You see," he said. "We've had a lot of trouble with you escaping."
She noticed there was an IV going into the crook of her left elbow. And one into the side of the wrist on her right hand.
"We figured this was one cell you wouldn't want to escape from."
She was panicking, starting to sweat. She felt herself start to hyperventilate.
"Rachel," the man said firmly. "Focus."
She leaned up, propped on her elbows as much as she could with her arms tied. She looked at the man on the screen.
"You see, in the beginning of your training, we put you in a cell under water, and you escaped it. You're our little Houdini," he said. "But we can't have you disobeying us."
She tried to calm her breathing down.
She had no memory of escaping an underwater cell.
"You were hard to break, Rachel," the man said, "Like a wild horse. We thought we had succeeded. Apparently, we were wrong." He turned to the side and pushed a button on the wall in the room he was in. Suddenly a pump or something came on in her cell and muddy looking fluid started traveling down the tube connected to her left arm. She started to panic and kick out of her restraints.
"Nutrition and hydration," the man said calmly.
The fluid went into her arm and she felt fine. She didn't feel drugged or poisoned. She relaxed a little.
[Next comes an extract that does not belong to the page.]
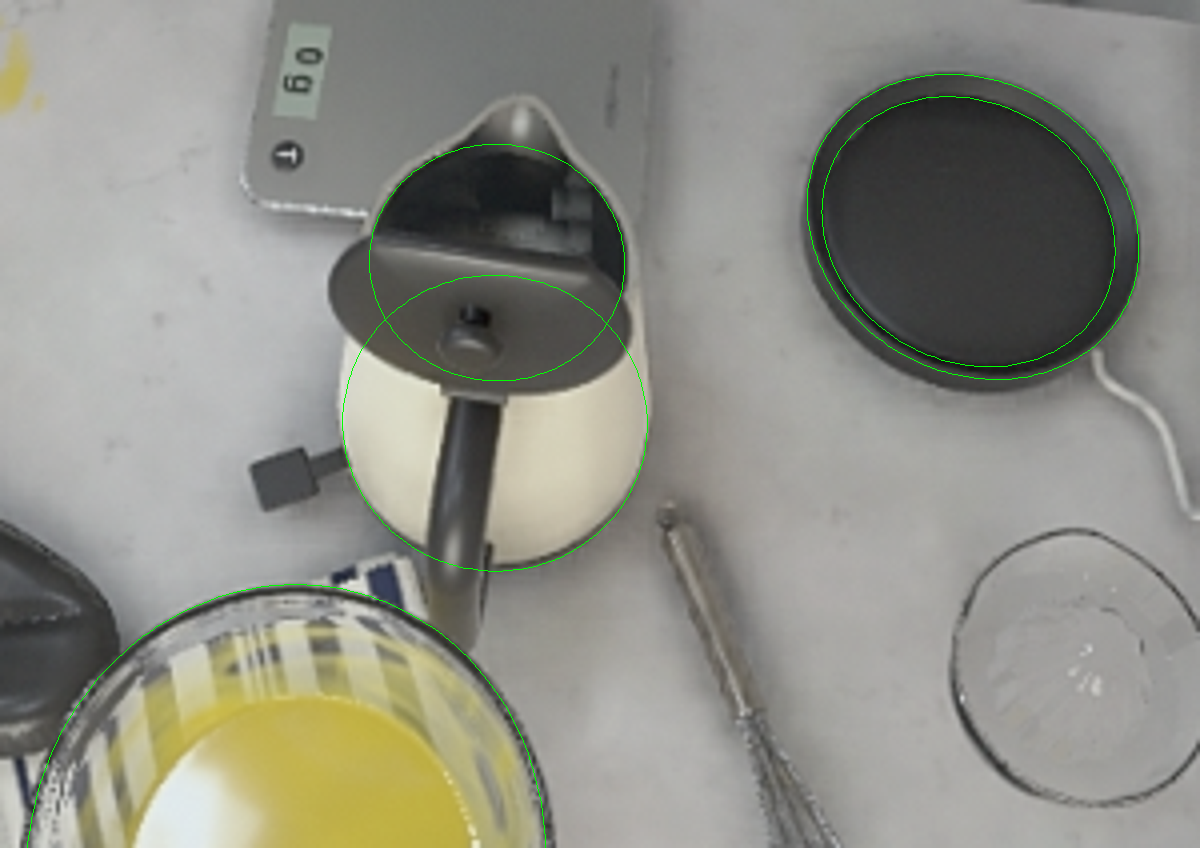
"We spent a lot of money on you, Rachel," the man continued. "So, you'd better behave yourself. I know you understand me. Do you understand me, Rachel?" he asked calmly.
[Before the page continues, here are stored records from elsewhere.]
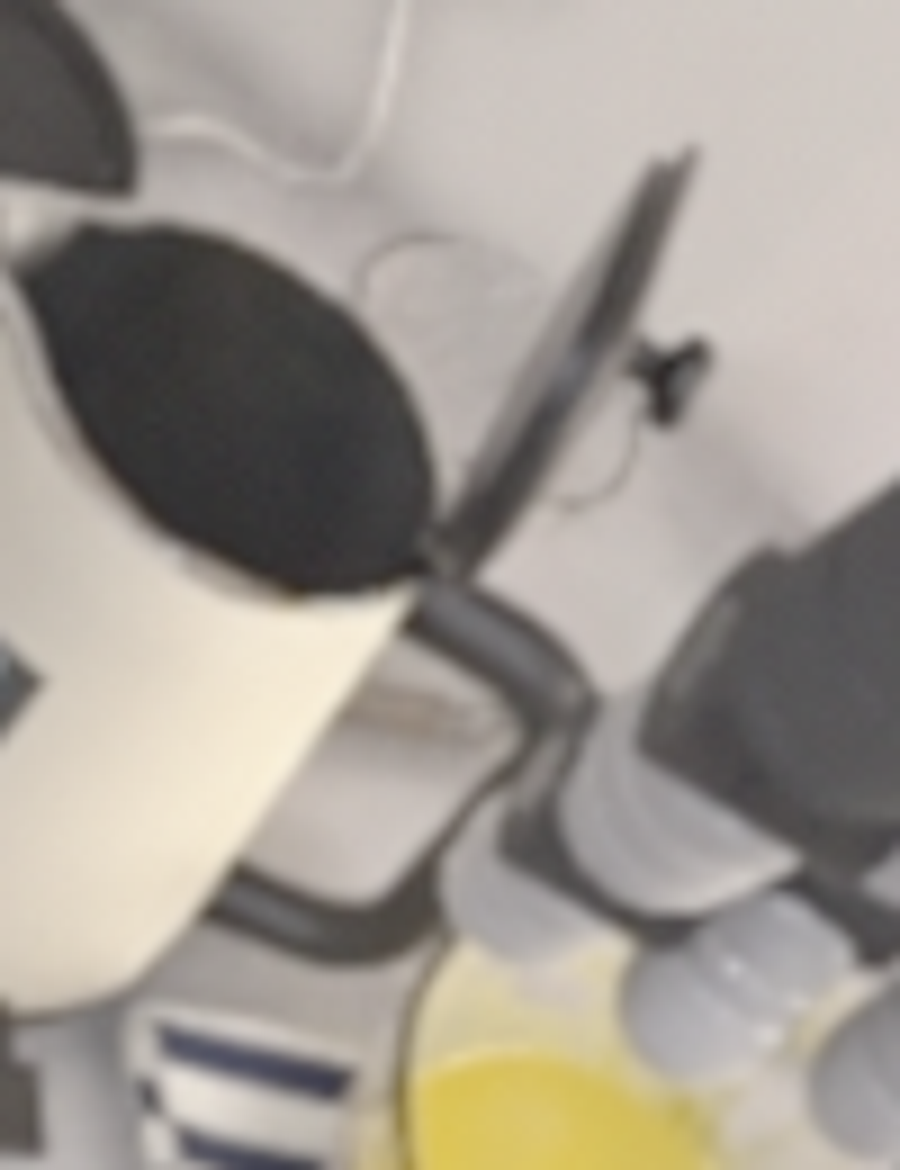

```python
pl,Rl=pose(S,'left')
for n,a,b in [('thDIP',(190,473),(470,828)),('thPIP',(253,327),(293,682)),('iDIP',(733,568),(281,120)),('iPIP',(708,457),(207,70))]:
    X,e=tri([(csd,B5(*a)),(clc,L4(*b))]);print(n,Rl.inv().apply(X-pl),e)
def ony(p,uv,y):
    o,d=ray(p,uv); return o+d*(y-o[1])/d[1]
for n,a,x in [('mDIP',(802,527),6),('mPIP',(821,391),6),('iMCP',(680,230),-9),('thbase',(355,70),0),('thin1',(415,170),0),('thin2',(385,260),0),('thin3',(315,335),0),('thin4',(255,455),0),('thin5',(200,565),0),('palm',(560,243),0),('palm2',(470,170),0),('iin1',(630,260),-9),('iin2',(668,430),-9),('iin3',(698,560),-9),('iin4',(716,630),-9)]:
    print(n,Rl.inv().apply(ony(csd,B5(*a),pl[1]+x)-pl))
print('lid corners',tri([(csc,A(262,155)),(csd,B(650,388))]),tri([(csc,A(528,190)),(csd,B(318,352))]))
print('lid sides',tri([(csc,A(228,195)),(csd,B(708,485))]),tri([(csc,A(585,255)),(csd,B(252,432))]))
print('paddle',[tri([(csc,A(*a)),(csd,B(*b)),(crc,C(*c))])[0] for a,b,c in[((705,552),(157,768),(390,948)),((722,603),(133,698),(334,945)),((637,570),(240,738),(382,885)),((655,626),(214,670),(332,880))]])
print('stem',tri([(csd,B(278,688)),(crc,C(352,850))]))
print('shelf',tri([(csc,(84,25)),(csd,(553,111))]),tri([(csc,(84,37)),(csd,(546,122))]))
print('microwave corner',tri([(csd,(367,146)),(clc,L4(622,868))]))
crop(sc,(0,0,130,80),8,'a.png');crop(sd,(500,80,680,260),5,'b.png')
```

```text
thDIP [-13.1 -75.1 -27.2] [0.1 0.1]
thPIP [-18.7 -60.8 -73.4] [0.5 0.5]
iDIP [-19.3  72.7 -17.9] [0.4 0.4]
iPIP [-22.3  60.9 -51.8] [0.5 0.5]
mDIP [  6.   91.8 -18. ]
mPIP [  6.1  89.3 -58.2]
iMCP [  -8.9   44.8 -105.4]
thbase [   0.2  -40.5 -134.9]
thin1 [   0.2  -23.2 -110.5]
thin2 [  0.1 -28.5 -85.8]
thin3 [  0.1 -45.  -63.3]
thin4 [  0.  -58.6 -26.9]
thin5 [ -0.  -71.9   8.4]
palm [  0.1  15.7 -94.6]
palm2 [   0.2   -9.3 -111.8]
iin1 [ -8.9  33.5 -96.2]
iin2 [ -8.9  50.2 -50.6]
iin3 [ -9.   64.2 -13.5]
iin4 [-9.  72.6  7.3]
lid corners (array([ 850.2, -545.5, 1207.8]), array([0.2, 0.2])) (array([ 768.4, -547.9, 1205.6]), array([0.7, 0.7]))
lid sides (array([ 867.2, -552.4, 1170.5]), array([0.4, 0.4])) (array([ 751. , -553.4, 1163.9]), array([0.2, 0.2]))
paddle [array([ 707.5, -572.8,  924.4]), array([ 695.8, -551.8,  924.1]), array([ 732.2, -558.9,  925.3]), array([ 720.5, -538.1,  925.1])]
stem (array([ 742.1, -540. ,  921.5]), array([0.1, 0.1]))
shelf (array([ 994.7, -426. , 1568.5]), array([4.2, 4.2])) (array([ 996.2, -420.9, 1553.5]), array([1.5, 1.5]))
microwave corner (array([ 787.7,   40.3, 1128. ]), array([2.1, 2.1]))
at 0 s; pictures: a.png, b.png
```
She hesitated to answer, then said, "Yes" in a raspy voice. She must not have drunk fluids for a while. How long had they kept her here?
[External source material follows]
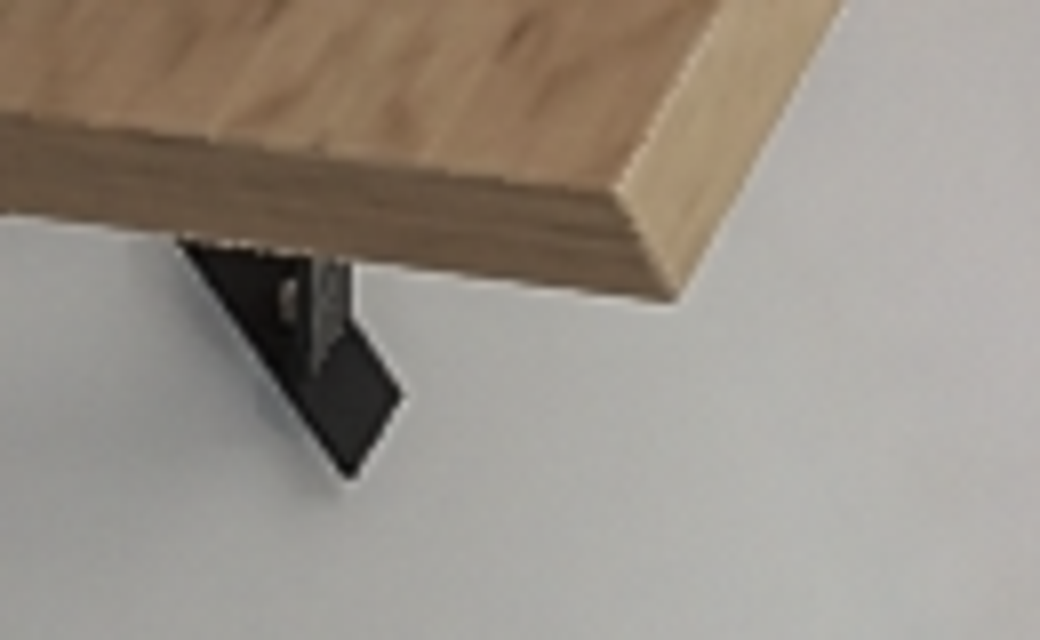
"We're going to give you another chance," he said. "We're going to test new techniques on you. Pain aversion techniques," he said. "Among other things."
She quietly started to cry.
"We're going to separate you from your other selves, Rachel," he said. "We're going to erase your memory. We're going to make you compliant." He looked sternly at her. "And if we can't rehabilitate you, we will put you down like a dog."
She lay back and let the tears stream out of her eyes.
"Now be a good girl and take your medicine," the man said.
She looked up to see him push another button on the wall. Blue fluid started to flow down the tube to her right wrist.
She squirmed and tried to thrash around, but to no avail. The fluid entered her vein. She almost felt it burn as it did. Within seconds it had faded her out of the world and into a place of pure black and nothing. She was gone again.